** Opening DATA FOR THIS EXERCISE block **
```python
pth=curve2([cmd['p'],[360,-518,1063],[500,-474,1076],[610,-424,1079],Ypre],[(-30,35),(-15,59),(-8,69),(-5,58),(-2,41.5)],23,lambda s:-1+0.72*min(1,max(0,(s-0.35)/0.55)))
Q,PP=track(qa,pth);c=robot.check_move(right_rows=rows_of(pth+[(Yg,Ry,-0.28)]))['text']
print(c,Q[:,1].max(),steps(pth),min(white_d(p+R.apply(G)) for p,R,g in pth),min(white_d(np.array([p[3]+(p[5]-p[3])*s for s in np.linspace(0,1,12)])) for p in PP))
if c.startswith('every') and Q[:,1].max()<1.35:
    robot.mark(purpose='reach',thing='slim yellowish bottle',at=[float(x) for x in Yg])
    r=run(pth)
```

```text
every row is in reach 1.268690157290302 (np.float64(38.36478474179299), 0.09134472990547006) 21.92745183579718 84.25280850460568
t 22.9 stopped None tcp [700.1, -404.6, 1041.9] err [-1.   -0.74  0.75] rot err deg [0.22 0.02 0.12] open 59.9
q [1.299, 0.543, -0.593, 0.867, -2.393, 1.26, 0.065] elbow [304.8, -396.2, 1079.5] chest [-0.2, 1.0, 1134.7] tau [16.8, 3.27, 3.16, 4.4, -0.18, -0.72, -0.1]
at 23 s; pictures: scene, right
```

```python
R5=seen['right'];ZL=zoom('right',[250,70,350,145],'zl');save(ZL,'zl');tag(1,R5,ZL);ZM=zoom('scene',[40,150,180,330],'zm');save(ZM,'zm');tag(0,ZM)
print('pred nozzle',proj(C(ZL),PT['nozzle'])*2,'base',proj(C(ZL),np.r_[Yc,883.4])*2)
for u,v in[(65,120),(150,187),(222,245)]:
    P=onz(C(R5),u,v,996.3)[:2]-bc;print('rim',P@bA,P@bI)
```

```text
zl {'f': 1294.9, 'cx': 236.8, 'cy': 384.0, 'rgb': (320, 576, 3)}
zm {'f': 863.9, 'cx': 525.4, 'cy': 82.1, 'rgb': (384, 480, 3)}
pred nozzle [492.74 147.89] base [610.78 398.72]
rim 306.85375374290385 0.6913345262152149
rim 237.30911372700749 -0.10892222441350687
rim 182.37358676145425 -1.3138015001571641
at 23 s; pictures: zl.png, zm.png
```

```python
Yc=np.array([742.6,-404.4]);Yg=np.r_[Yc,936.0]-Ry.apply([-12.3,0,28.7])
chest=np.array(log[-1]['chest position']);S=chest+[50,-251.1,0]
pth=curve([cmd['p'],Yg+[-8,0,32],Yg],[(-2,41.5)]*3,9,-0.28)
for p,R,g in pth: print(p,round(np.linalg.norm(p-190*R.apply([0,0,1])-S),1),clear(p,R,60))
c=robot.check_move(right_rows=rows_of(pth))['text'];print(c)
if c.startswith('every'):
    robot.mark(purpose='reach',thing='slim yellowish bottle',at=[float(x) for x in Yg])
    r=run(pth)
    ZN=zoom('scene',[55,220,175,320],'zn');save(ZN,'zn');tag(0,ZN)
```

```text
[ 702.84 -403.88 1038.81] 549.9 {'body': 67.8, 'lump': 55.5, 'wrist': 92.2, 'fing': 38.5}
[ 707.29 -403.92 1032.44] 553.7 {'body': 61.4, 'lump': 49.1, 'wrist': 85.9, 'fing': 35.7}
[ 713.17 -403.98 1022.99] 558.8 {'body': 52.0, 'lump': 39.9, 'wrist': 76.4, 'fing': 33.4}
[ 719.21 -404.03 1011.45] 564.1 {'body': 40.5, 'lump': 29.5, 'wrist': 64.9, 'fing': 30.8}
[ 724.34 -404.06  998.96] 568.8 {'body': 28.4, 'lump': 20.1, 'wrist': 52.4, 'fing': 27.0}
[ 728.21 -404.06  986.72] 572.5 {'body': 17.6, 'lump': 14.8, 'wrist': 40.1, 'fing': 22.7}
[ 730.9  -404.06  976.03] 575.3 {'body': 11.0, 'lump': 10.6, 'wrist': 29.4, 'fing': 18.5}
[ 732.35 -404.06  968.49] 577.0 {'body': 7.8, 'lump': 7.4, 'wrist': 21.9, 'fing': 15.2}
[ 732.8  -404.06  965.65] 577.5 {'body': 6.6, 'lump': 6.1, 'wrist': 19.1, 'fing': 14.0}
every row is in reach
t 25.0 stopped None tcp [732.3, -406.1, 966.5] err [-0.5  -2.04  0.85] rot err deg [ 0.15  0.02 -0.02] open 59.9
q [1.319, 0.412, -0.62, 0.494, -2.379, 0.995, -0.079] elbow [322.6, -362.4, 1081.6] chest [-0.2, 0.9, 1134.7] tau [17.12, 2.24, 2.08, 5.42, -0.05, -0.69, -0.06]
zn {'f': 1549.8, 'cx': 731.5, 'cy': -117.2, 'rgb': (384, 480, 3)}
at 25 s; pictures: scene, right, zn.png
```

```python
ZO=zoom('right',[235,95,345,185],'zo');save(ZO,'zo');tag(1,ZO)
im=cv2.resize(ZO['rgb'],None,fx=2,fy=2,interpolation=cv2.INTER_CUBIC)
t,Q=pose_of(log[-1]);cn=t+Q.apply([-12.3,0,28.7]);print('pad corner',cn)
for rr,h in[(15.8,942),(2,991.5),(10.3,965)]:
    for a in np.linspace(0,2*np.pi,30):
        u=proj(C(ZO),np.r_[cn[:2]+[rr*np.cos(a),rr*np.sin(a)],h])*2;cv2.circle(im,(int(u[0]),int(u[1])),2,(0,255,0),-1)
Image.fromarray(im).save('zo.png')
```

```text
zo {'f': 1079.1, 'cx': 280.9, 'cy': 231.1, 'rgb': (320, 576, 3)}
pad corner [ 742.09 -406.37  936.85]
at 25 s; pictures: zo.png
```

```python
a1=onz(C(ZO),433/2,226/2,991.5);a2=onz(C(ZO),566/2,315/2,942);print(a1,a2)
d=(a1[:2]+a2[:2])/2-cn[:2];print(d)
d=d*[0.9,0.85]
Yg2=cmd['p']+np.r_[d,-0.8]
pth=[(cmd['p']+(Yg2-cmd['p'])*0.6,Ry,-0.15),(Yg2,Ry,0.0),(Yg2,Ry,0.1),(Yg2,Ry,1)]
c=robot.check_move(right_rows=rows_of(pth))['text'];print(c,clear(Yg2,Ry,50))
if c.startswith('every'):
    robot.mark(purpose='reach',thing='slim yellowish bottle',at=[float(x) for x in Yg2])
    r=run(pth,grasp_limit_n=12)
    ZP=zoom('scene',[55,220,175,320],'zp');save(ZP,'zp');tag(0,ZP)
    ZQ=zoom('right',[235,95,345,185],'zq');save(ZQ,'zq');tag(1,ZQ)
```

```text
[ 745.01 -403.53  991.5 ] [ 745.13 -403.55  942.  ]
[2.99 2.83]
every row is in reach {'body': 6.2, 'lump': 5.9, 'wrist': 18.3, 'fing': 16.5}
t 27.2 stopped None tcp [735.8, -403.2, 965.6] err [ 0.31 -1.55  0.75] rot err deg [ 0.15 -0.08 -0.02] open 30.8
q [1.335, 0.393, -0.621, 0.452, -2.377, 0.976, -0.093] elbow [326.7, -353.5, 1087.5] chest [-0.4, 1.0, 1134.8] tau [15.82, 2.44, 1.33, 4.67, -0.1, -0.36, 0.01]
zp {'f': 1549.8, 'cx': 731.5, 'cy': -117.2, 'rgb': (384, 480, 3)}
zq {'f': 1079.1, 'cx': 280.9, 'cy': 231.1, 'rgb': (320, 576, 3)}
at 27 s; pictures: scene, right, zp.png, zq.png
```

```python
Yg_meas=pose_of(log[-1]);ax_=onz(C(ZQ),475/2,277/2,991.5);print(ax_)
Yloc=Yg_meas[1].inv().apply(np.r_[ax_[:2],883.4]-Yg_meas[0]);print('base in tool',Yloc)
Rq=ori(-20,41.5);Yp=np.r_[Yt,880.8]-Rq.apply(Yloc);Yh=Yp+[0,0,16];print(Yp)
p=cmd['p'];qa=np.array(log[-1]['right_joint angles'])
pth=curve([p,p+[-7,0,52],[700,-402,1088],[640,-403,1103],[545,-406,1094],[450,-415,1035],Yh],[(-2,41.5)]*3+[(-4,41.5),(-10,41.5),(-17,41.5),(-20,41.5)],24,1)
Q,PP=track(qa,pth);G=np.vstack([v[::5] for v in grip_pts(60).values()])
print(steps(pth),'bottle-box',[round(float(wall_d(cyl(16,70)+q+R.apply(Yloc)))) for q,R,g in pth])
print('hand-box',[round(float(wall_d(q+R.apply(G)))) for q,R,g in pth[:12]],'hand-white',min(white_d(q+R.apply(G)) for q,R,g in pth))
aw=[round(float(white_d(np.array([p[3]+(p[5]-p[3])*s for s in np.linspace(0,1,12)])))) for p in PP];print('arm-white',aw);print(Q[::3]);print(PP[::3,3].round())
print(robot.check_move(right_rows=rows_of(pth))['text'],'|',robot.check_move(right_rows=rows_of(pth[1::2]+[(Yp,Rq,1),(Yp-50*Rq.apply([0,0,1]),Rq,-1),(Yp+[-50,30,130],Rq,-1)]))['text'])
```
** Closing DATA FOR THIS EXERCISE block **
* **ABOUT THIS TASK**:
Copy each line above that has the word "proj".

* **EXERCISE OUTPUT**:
print('pred nozzle',proj(C(ZL),PT['nozzle'])*2,'base',proj(C(ZL),np.r_[Yc,883.4])*2)
        u=proj(C(ZO),np.r_[cn[:2]+[rr*np.cos(a),rr*np.sin(a)],h])*2;cv2.circle(im,(int(u[0]),int(u[1])),2,(0,255,0),-1)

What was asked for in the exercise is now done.